A Fire Chief’s opinion of using timber framing in buildings

A Fire Chiefs Opinion Of Using Timber Framing In Buildings

Why is A Fire Chiefs Opinion Of Using Timber Framing In Buildings

Timber Framing is combustible yet is widely used in construction and in some countries, it’s the most commonly used method of construction. So why continue to use timber framing when there is a safer, better, alternative solution in cold formed steel (CFS) construction? Steel doesn’t contribute fuel to a fire and if a fire starts in a steel-framed home it’s less likely to spread than a fire starting in a timber framed home.

Fire results in thousands of lost homes, deaths and injuries each year. Many of these terrible losses are contributed to by flammable framing, and can be avoided by the use of steel framing.

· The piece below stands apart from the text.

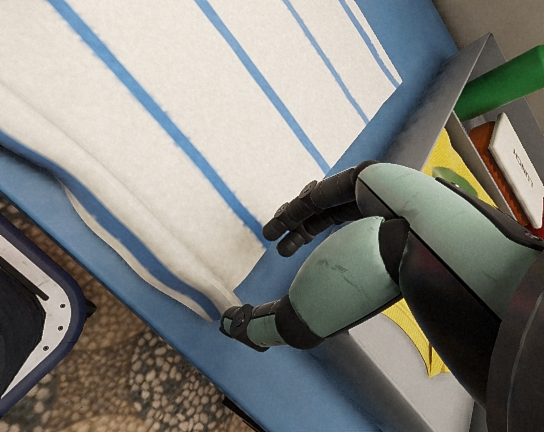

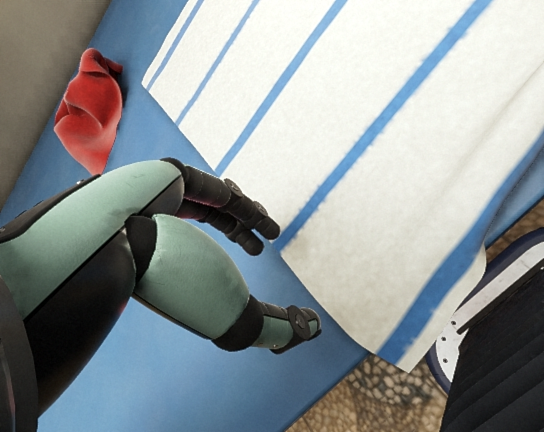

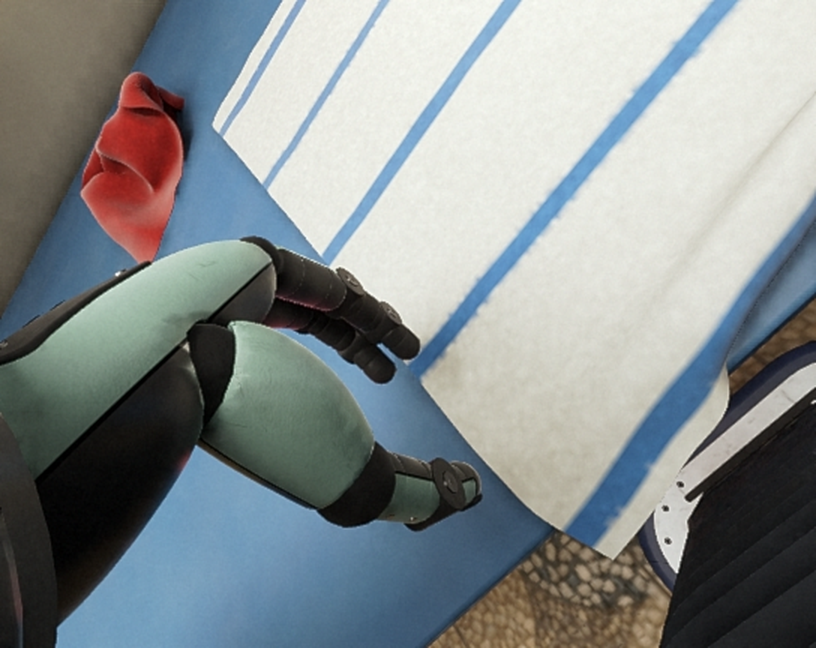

In this blog, we share a video about the perspectives of a fire-fighting expert as we look at the fire risks that timber framing poses to buildings. Constructing with CFS framing is the best (and the obvious) alternative method which answers this fire safety problem that timber-framing poses.

List of A Fire Chiefs Opinion Of Using Timber Framing In Buildings ?

  • The emergence of the importance fire safety in US construction methodologies
  • The Solution

The emergence of the importance fire safety in US construction methodologies

With the incidence of major fires in timber frame mid-rise buildings increasing in the USA, and modifications in recent code cycles permitting height and area changes, the issue of fire safety was the hot topic of discussion at a recent Steel Framing Industry Association (SFIA) Executive Forum in Montgomery County, Texas. 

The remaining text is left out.